When visitors come to Japan for a meal of wagyu, they often head straight for the most obvious choice in their minds: a restaurant serving wagyu steak, where they order what seems like a reasonably sized portion. If you try this, however, you may quickly find yourself with a bloated stomach and a thin wallet. Japanese tend to enjoy their wagyu in moderation, as thin slices grilled piece-by-piece at your table in a yakiniku restaurant, interspersed with grilled vegetables, less expensive cuts of meat, and side dishes. Or more elegantly as thin slices of heaven in a slightly sweet bowl of sukiyaki, or swished lightly in delicate shabu shabu hot pot broth.

Even the humble bowl of ramen, the everyman’s meal of noodles, broth, and a few toppings has a multitude of varieties based on broth type, noodle size, and topping variety. As ramen has ever-evolved to suit the dynamic culture of Japan, even these are still constantly changing. Recent trends have been toward tsukemen, which uses a heartier noodle with a more viscous broth. Rather than served in broth, tsukemen comes with the noodles on the side which are dipped into the broth as you eat. Tsukemen broth tends to be richer in flavour and the meal in itself more satisfying with its larger serving of noodles. Still, it is possible to find ramen of all types in Tokyo alone, from the always popular Hakata-style ramen with thin, straight noodles in a clingy thick pork bone broth to the thicker curlier noodles in the Hokkaido-style miso ramen topped with a pat of butter and a spoonful of corn kernels.

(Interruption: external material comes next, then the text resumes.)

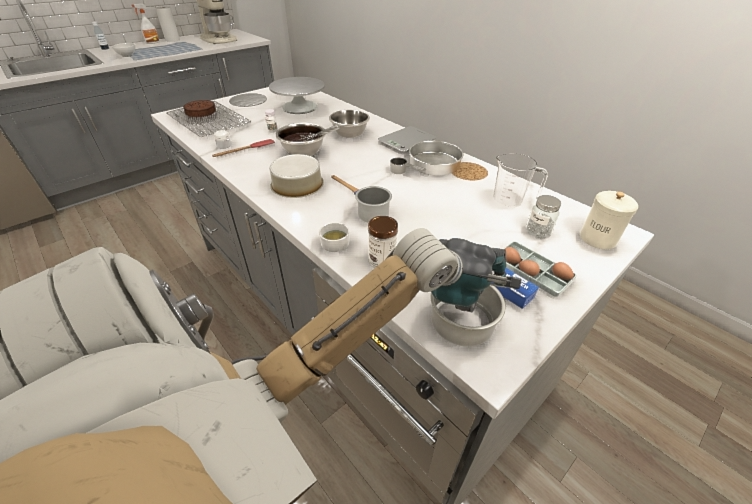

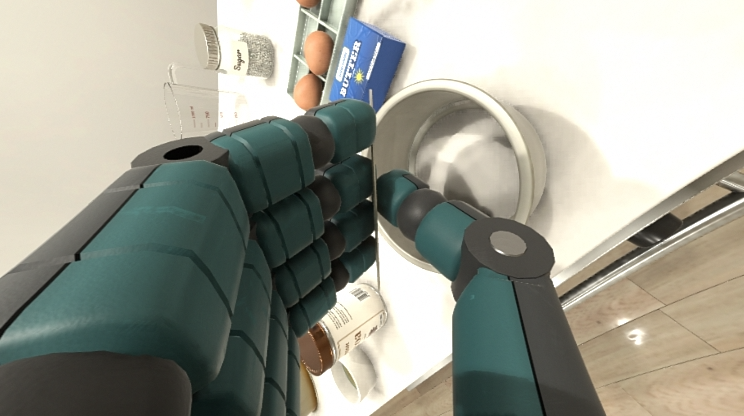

And what about the alcoholic beverages of Japan? Sake is one of the products that benefits from the “it’s in the water” marketing campaign, but perhaps this idea rings a bit truer for sake than other foods. After all, pure water is not only the basis for good sake but also high-quality rice which is the second-most important ingredient in sake brewing.

Still, sake is brewed in every prefecture of Japan, and all make the same claims about the water and the rice, and even prefectures not known for the quality of their rice can easily have rice shipped to them from other regions. So what is it that sets one region’s sake apart from another?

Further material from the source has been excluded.